Before I can insert more of my feet into my mouth, and I have several—feet, that is, not mouths—the curtain behind which we shelter is jerked open, spilling a blast of light and noise into our hideaway.
“Yvette! Louie!” our significant others cry in tandem, united in the search for our missing selves. Their long-nailed hands reach for us.
We are between a concrete wall and a wail of people in full cry.
There is nothing to do but crouch down and allow ourselves to be plucked up from the floor and into our so-called owners’ arms.
Miss Temple has a much harder time of it than Miss Savannah, who huffs off immediately with the Divine Yvette, muttering of genetic contamination.
“Louie, you bad boy!” Miss Temple pants. “I’m just glad the judge is still in chambers and didn’t see you running away like a guilty party. You are the sinned against, not the perp. Act like it.”
She stomps back to the set with me clasped to her bosom. It is not the triumph in court I had envisioned, but I know enough to act docile and maintain radio silence.
Chapter 17
Judgment Day
The judge’s ill-tempered squint was more pronounced when she returned from viewing Temple’s tape of Louie’s and Yvette’s commercials and reviewing the documents in the case, which were all Temple’s.
She glared first at Savannah and Temple, and then at Louie and Yvette.

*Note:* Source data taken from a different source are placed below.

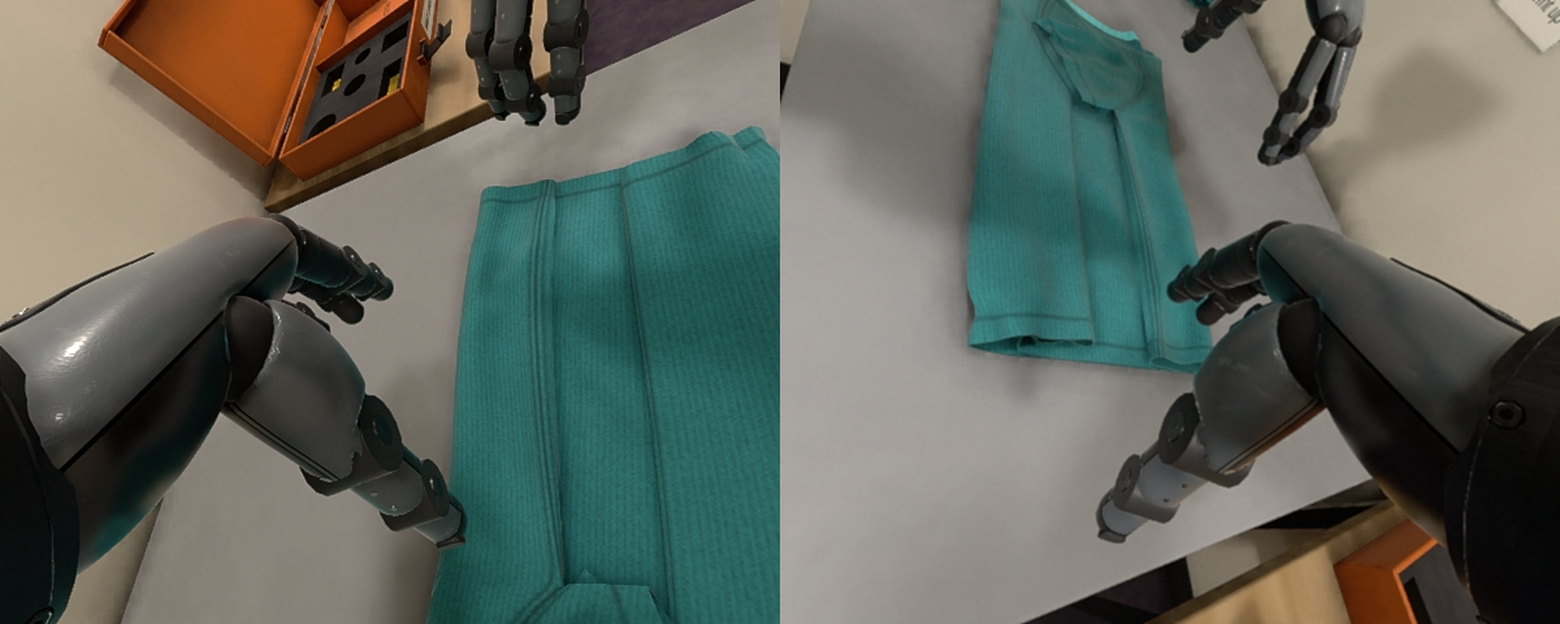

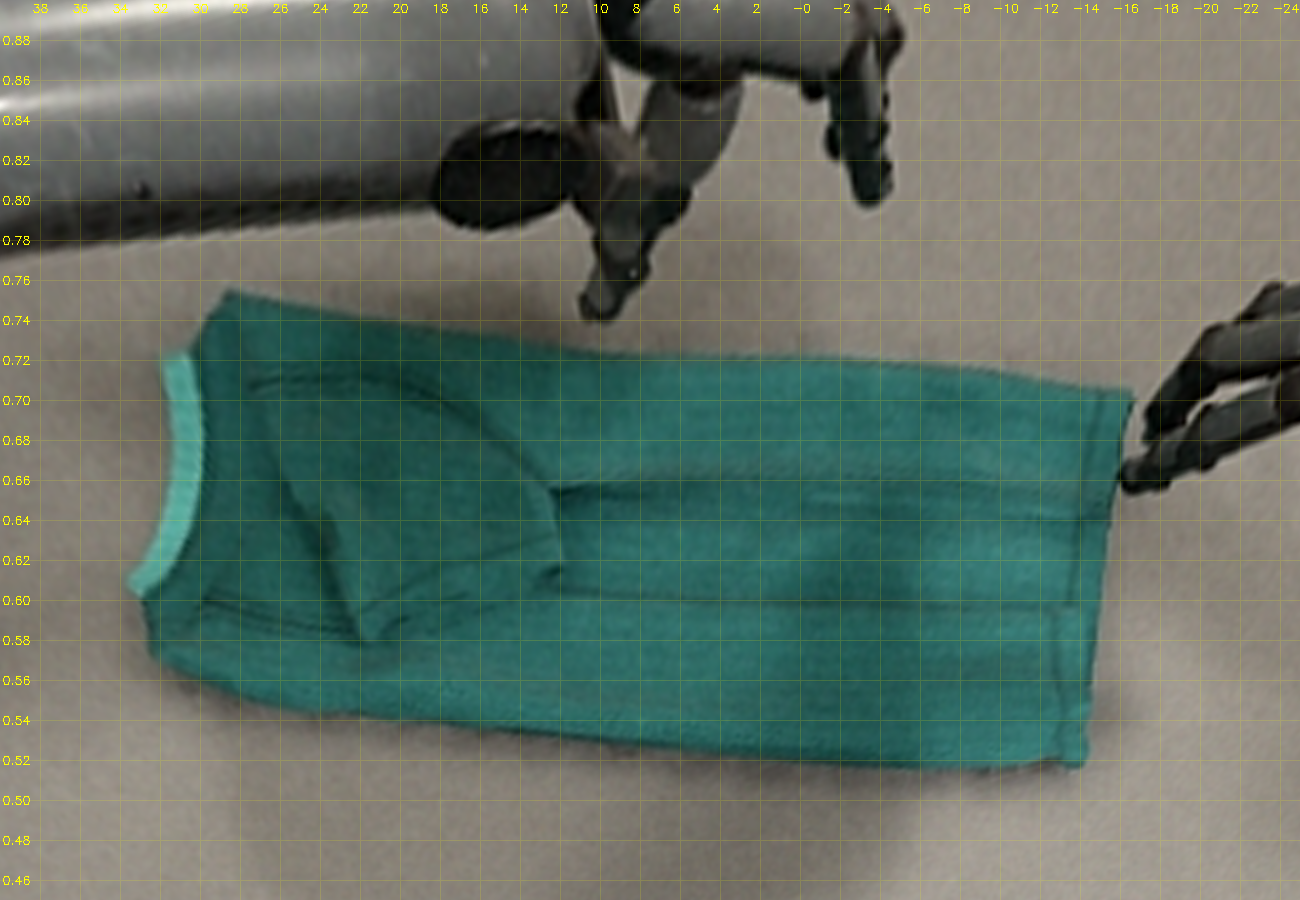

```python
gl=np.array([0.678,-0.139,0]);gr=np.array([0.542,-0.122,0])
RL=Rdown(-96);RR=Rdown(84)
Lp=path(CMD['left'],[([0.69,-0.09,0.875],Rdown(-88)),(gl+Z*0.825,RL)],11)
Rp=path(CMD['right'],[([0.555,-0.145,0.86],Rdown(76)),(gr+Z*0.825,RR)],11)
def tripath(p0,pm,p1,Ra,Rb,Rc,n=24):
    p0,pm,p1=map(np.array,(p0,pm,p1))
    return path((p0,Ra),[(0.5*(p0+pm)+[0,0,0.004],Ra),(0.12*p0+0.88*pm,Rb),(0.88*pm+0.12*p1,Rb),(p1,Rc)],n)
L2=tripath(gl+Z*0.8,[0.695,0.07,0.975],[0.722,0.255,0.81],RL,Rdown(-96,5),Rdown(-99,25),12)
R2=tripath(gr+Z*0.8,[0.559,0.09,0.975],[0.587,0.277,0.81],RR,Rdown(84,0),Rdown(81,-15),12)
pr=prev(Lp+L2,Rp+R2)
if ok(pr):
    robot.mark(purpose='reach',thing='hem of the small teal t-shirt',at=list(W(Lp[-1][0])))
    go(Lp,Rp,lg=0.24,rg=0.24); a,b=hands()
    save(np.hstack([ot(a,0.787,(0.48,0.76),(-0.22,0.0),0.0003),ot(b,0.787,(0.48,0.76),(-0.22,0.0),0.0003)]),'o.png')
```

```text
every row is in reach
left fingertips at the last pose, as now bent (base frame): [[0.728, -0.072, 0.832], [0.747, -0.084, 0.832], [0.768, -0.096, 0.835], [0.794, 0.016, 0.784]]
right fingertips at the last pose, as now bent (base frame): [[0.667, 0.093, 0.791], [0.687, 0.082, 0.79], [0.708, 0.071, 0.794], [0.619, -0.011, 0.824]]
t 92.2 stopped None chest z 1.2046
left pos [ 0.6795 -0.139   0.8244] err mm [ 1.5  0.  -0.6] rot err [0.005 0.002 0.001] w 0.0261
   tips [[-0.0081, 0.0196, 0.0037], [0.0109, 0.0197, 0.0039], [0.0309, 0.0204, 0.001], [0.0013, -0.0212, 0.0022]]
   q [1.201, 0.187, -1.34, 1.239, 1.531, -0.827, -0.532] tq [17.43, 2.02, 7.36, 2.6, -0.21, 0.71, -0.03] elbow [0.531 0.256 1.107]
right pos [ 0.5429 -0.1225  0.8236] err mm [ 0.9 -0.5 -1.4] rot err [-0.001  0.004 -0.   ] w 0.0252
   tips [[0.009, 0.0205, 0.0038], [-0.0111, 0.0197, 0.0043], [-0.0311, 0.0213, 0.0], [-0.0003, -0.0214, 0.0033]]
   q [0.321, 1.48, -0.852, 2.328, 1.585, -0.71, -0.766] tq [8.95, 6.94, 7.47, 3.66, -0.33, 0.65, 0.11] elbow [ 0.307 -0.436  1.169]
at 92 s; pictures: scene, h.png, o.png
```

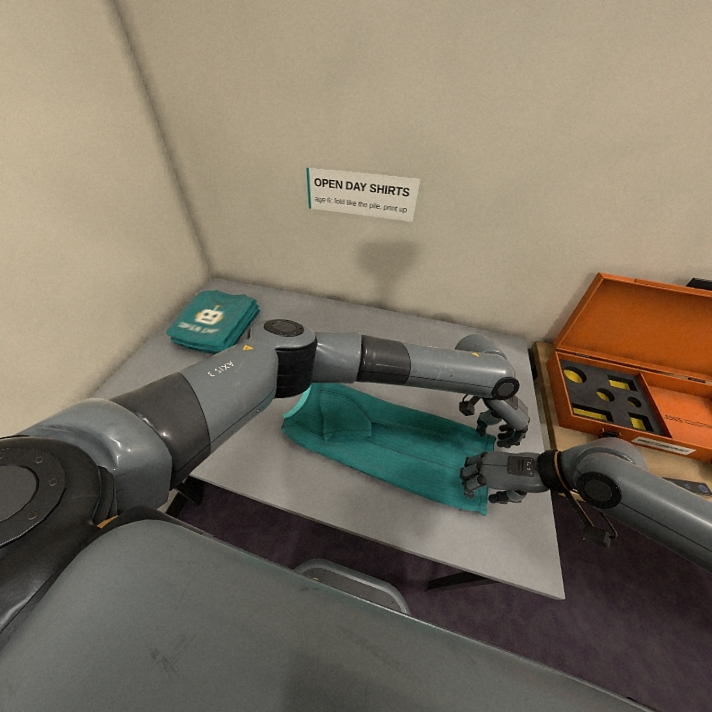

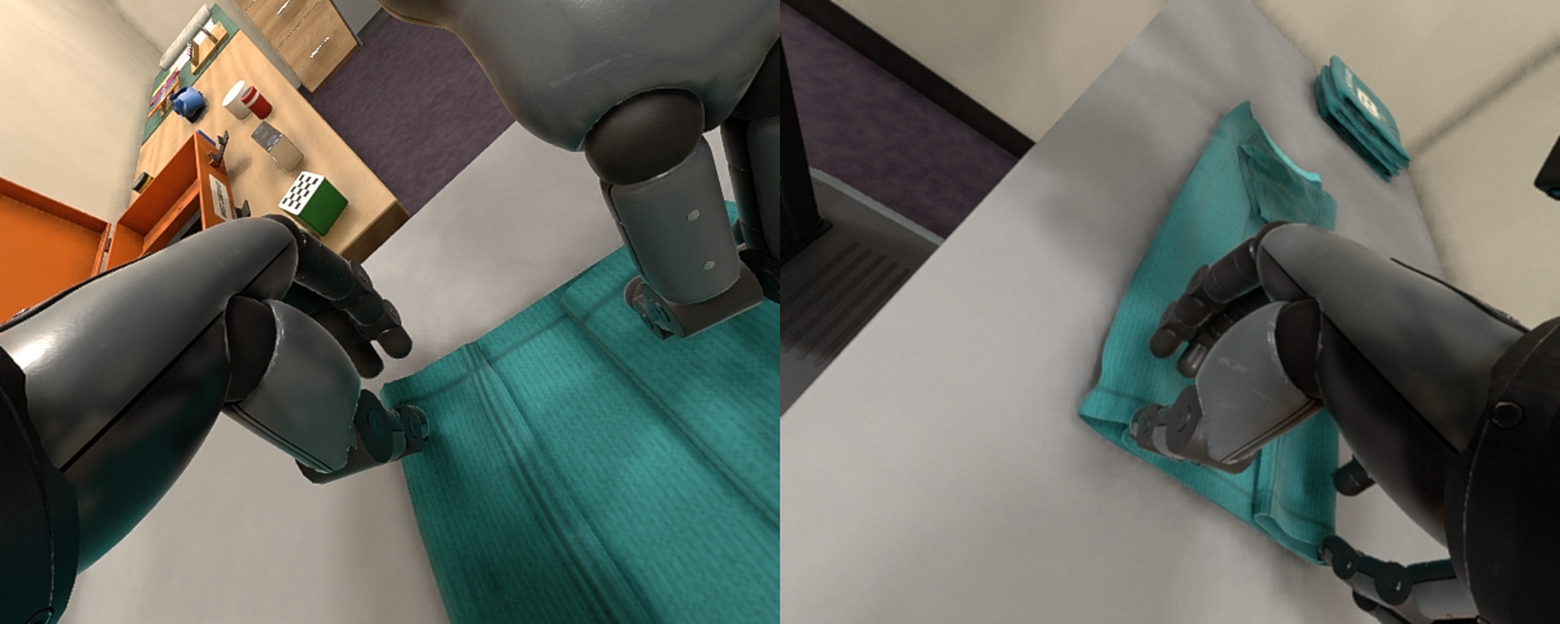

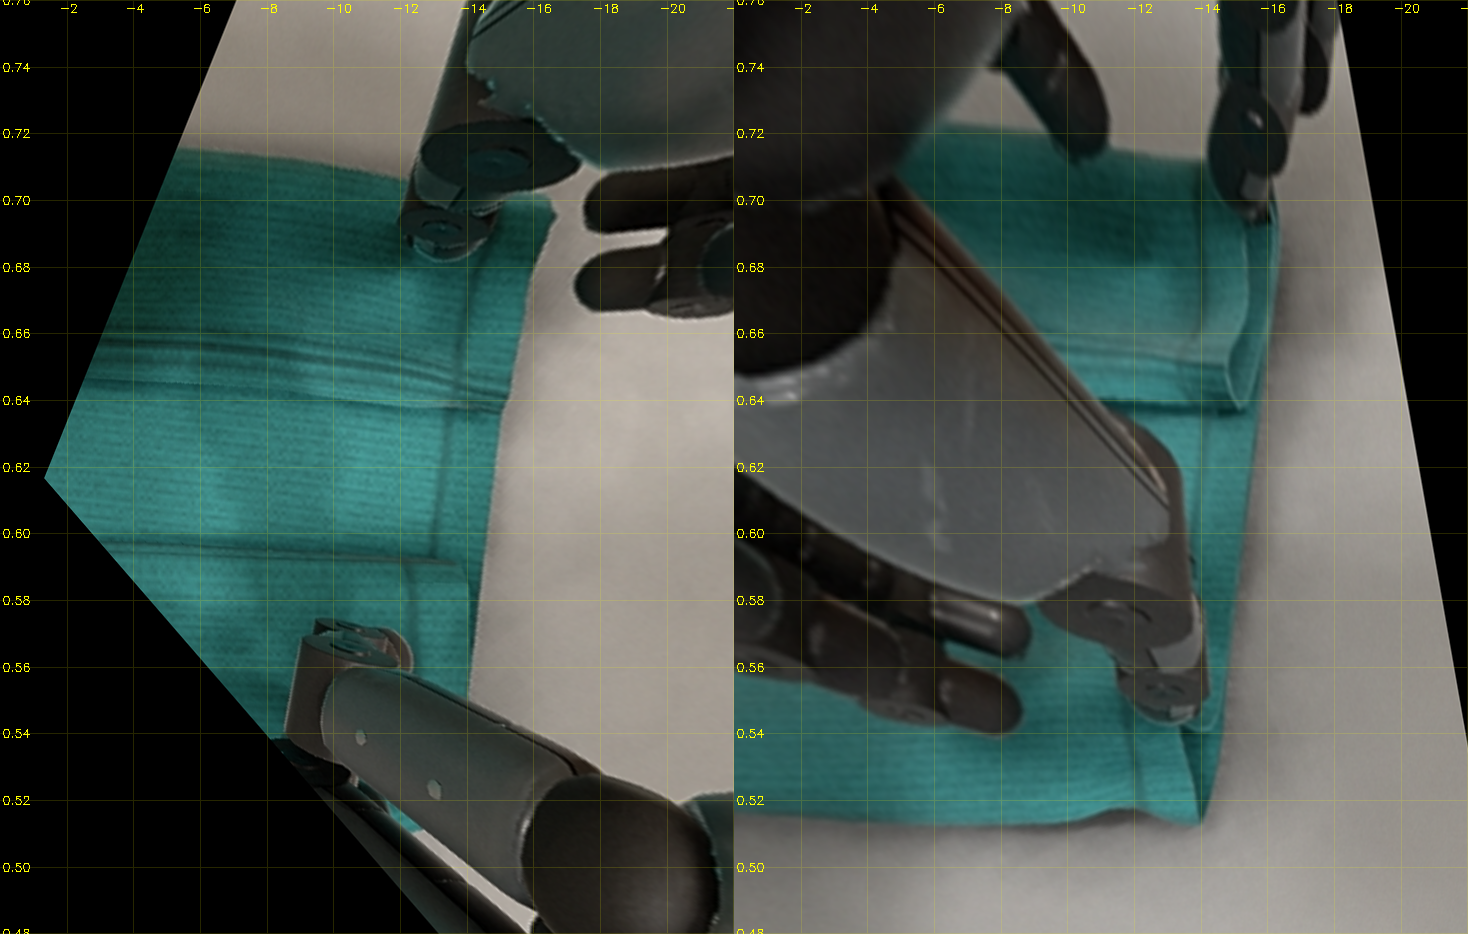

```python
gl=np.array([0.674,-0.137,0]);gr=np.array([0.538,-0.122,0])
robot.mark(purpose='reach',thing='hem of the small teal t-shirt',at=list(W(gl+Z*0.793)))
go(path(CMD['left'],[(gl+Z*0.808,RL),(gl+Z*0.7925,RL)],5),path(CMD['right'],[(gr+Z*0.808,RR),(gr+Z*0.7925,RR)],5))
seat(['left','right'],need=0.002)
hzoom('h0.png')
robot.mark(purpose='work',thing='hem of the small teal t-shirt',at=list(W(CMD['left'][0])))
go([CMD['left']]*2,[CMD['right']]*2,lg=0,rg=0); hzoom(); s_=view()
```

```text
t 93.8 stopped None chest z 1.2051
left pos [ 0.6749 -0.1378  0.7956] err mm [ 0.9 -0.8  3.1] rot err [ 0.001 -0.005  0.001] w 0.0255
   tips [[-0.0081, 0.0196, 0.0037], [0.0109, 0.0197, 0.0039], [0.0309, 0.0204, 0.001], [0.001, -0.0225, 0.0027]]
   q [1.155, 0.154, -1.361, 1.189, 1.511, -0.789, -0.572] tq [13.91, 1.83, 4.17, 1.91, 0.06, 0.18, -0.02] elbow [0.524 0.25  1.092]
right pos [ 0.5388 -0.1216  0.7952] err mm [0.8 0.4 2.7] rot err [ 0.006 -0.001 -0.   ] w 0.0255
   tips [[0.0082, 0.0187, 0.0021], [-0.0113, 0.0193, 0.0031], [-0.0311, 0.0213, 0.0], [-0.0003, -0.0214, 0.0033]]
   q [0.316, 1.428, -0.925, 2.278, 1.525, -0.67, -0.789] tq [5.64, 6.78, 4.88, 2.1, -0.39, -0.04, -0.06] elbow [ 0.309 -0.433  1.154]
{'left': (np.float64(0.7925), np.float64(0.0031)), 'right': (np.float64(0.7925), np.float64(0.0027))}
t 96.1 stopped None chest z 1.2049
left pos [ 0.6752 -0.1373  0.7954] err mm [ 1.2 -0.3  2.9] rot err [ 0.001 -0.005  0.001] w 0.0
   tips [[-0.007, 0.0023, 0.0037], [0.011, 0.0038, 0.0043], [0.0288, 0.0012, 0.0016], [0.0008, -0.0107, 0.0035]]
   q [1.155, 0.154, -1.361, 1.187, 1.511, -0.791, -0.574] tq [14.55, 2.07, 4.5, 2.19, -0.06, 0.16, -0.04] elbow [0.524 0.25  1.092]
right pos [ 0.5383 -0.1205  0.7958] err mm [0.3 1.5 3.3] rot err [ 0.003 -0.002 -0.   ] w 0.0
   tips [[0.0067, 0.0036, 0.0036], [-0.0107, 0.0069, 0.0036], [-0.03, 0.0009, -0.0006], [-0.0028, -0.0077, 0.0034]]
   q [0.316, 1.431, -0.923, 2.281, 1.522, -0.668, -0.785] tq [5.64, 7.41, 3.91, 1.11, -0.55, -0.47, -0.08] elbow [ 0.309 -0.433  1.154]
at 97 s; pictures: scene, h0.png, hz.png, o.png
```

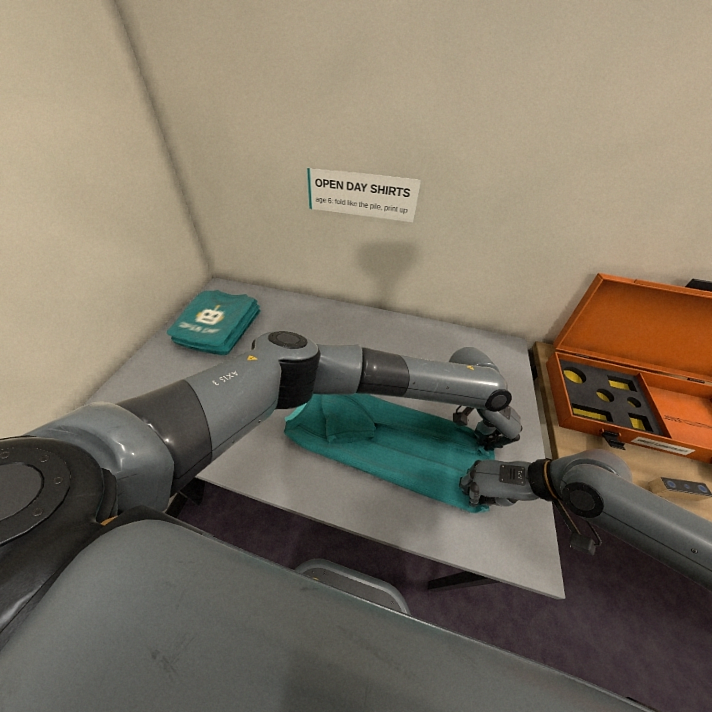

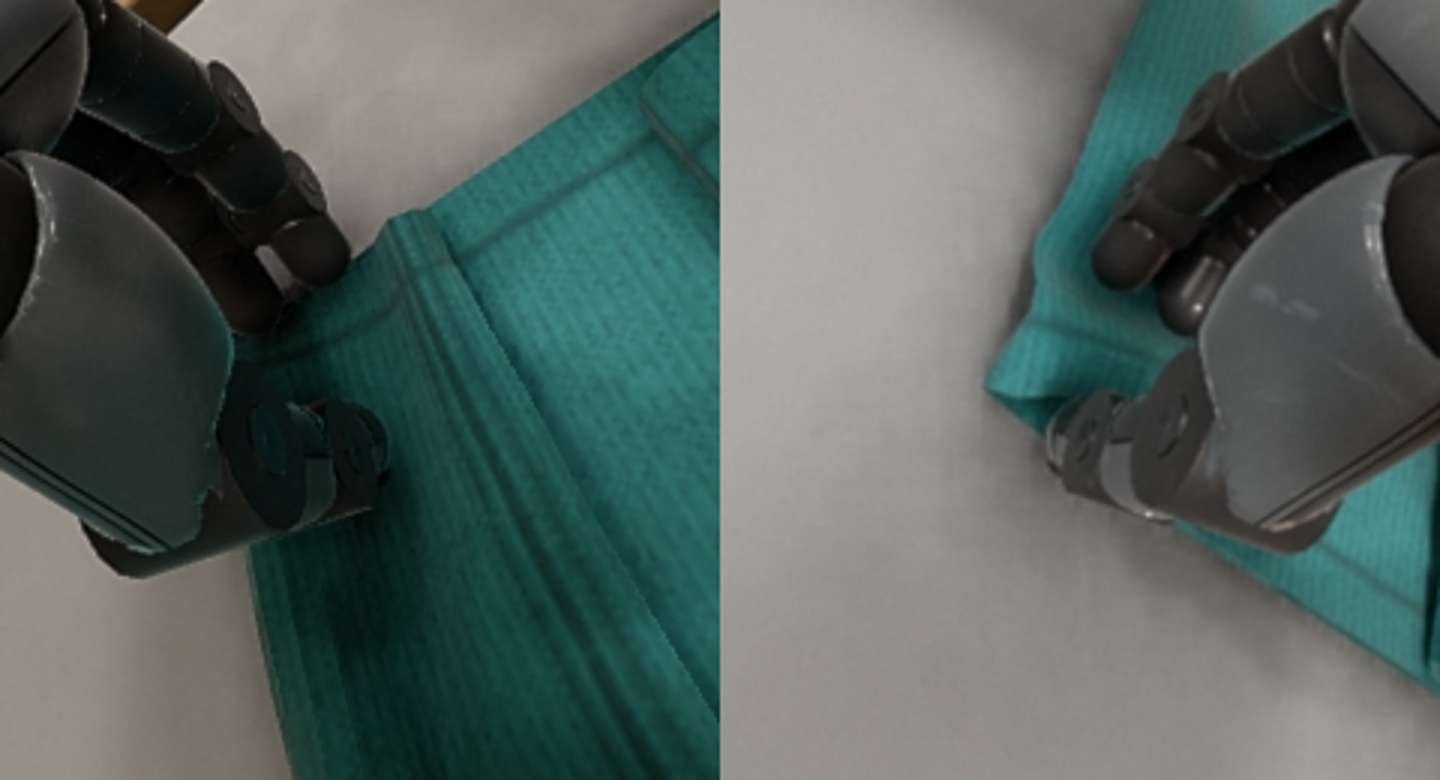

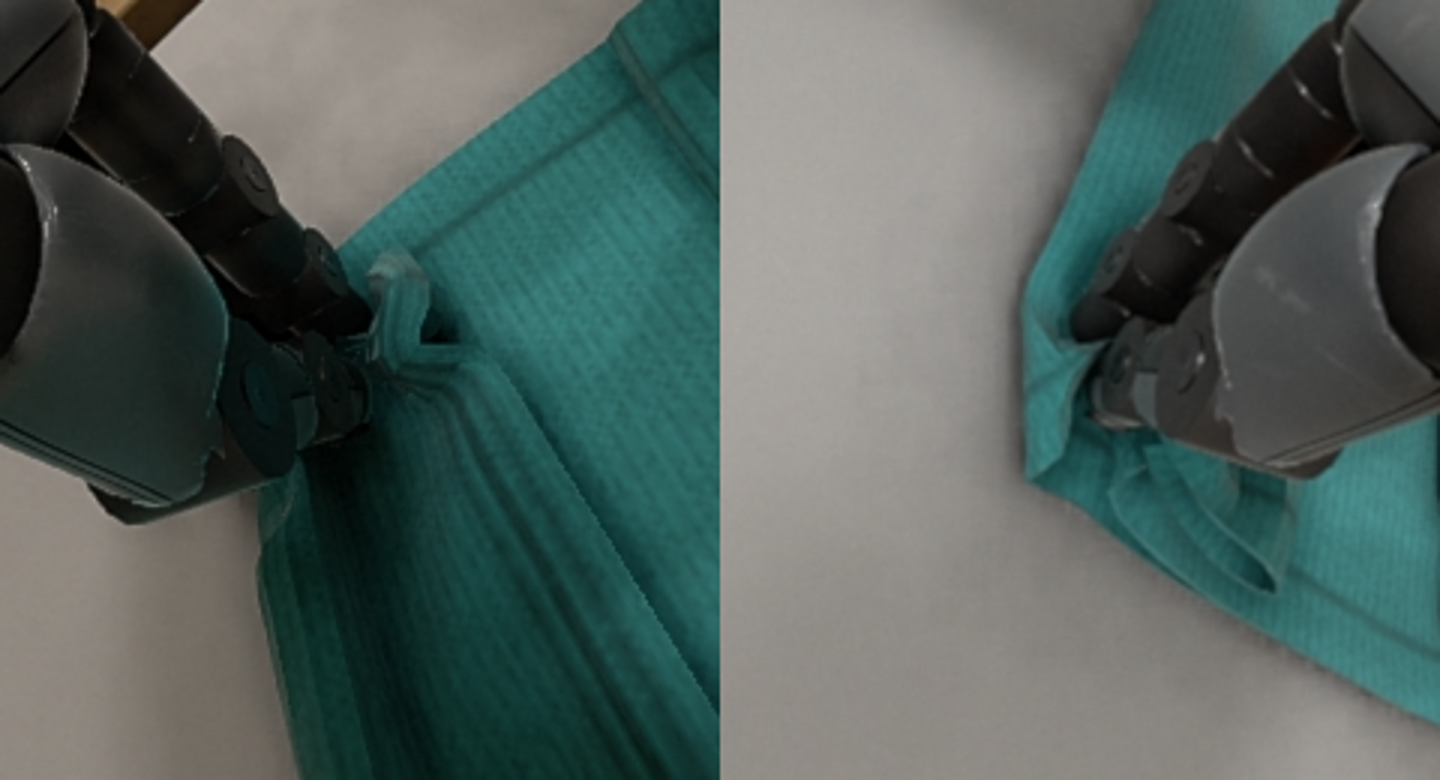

All four had the abstracted air of the blameless who had nothing to hide. The judge’s glare deepened, then she rapped her gavel once to hush the hissing that had erupted among the onlookers at her reappearance.
“I don’t know about you two ladies, but veteran viewers know that it is extremely unlikely for claimants to recover any monetary damages in cases involving animals or domestic pets. As we know, the law recognizes no intrinsic value other than as property.”